Die Gewinne der Unternehmen bewegen sich immer noch auf einem sehr hohen Niveau, auf dem sie aber vermutlich nicht bleiben werden und die wichtigsten Einflussgrößen auf die Aktienmärkte, nämlich Zinsen und Liquidität, lassen nichts Gutes erwarten.
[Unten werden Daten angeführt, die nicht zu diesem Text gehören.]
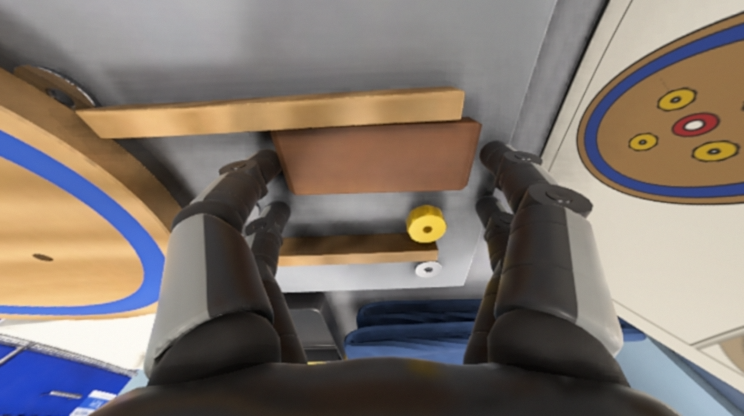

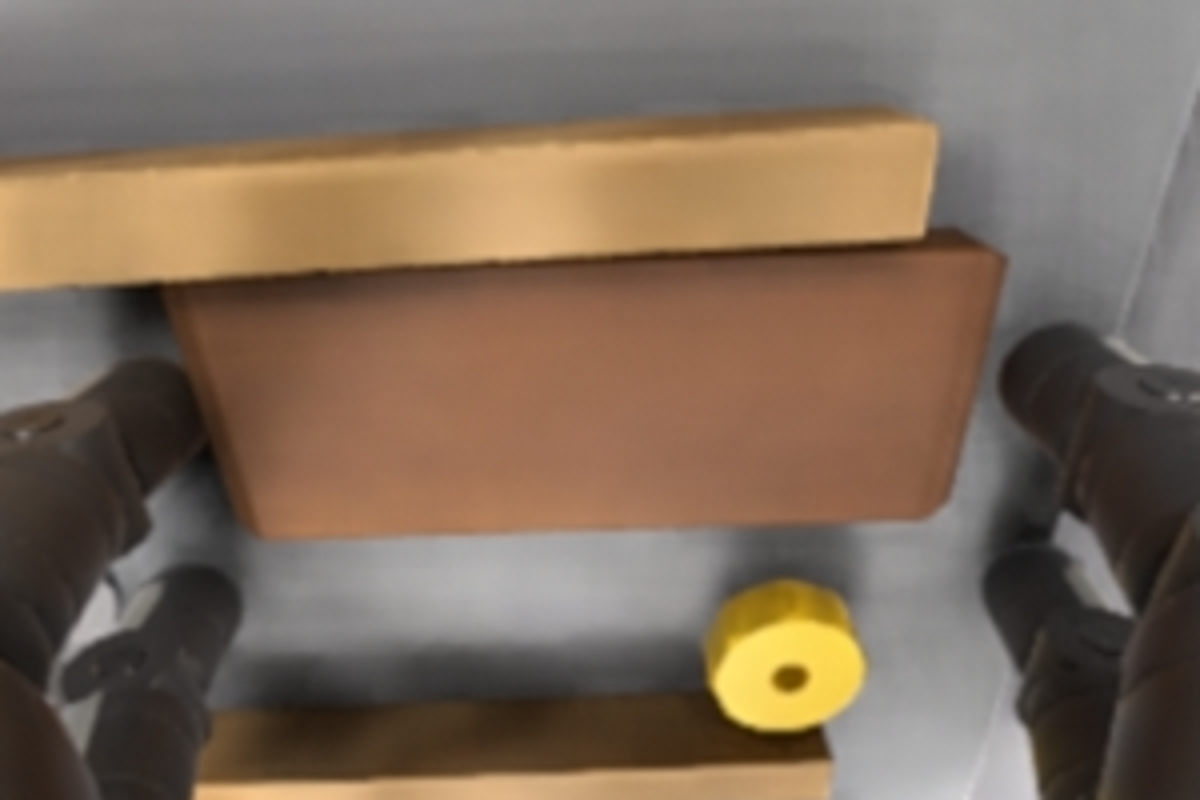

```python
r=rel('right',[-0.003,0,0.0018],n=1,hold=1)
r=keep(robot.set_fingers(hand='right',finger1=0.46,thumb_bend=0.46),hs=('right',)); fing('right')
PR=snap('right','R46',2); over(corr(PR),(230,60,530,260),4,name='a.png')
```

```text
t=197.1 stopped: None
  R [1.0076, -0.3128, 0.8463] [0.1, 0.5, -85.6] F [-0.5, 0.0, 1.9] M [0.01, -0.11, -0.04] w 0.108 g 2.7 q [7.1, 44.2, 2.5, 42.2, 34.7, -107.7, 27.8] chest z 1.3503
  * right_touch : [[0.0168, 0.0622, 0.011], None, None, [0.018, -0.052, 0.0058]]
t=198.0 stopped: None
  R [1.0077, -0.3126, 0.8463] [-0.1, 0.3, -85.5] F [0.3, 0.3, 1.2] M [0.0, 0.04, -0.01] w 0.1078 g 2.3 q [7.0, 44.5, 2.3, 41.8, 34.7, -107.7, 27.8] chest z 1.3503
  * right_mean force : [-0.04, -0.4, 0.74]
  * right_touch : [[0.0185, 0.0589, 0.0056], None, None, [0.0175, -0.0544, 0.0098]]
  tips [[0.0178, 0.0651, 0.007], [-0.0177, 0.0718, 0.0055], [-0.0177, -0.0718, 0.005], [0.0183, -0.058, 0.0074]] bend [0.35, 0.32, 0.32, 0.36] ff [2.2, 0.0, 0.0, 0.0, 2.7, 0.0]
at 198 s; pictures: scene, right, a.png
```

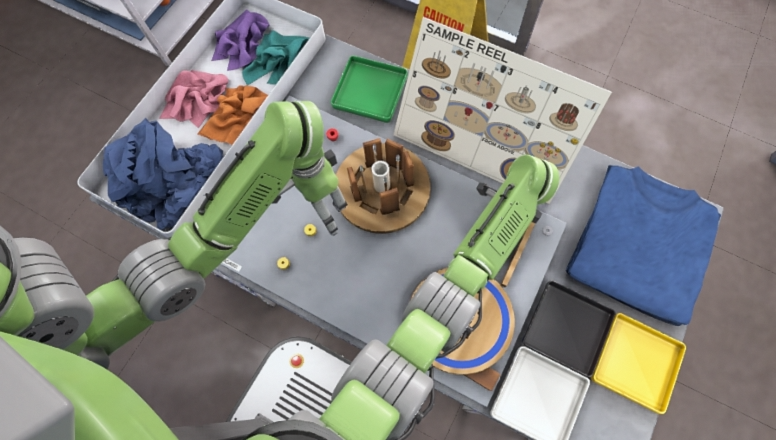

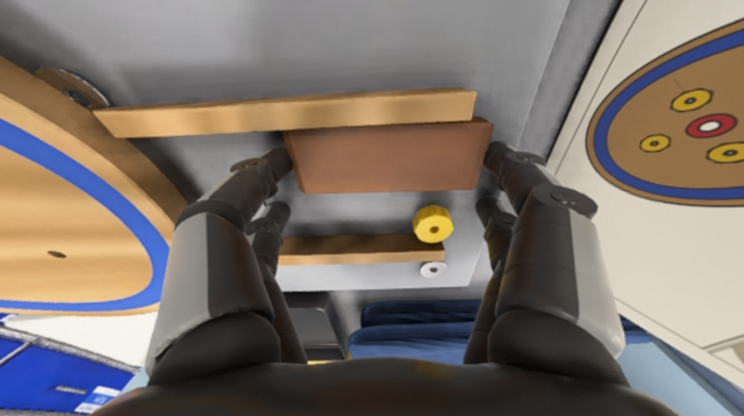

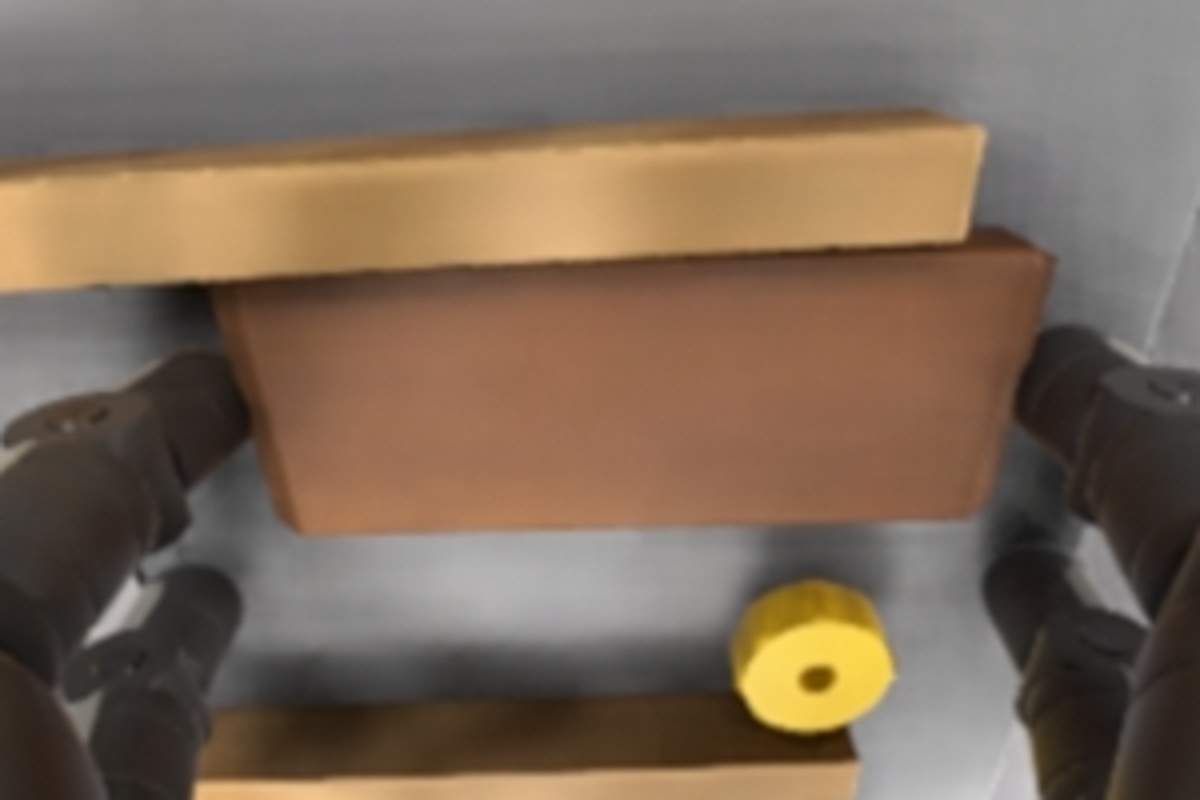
Die konjunkturellen Frühindikatoren deuten weltweit auf eine wirtschaftliche Abschwächung hin. Chinas Einkaufsmanagerindizes liegen sowohl im Industrie- wie im Dienstleistungssektor bereits im kontraktiven Bereich. Die harte Lockdown-Politik zur Bekämpfung des Omikron-Virus lastet schwer auf der Konjunktur. Man schätzt, dass der Lockdown in der wichtigen Shanghai-Region bereits mehr als 2% Wachstum gekostet hat. Und anstatt die Führung bei BioNTech und Moderna wirksame Impfstoffe bestellt, beharrt sie auf ihrer harten Coronapolitik. Gleichzeitig erlaubt die Immobilienblase abgesehen von verbalen Versprechungen keine starken geld- und fiskalpolitischen Impulse. Über die erneut massiv gestörten Lieferketten wird vor allem die europäische Wirtschaft und hier vorneweg Deutschland getroffen.

Europa ist zudem aus wirtschaftlicher Sicht der Hauptleidtragende des Kriegs in der Ukraine. Das geplante Öl-Embargo gegenüber Russland wird die Energiepreise weiter verteuern und Wachstum kosten. Kommt es gar zu einem Gas-Embargo, egal von welcher Seite, ist mit einer schweren Rezession, wenn nicht sogar einer Depression zu rechnen. Energieintensive Branchen wie die Chemieindustrie müssten in Deutschland um ihre Existenz bangen. Beruhigenden Prognosen von sogenannten «Wirtschaftsweisen», die lediglich eine kurze Rezession erwarten, sollte man ein gesundes Maß an Misstrauen entgegenbringen.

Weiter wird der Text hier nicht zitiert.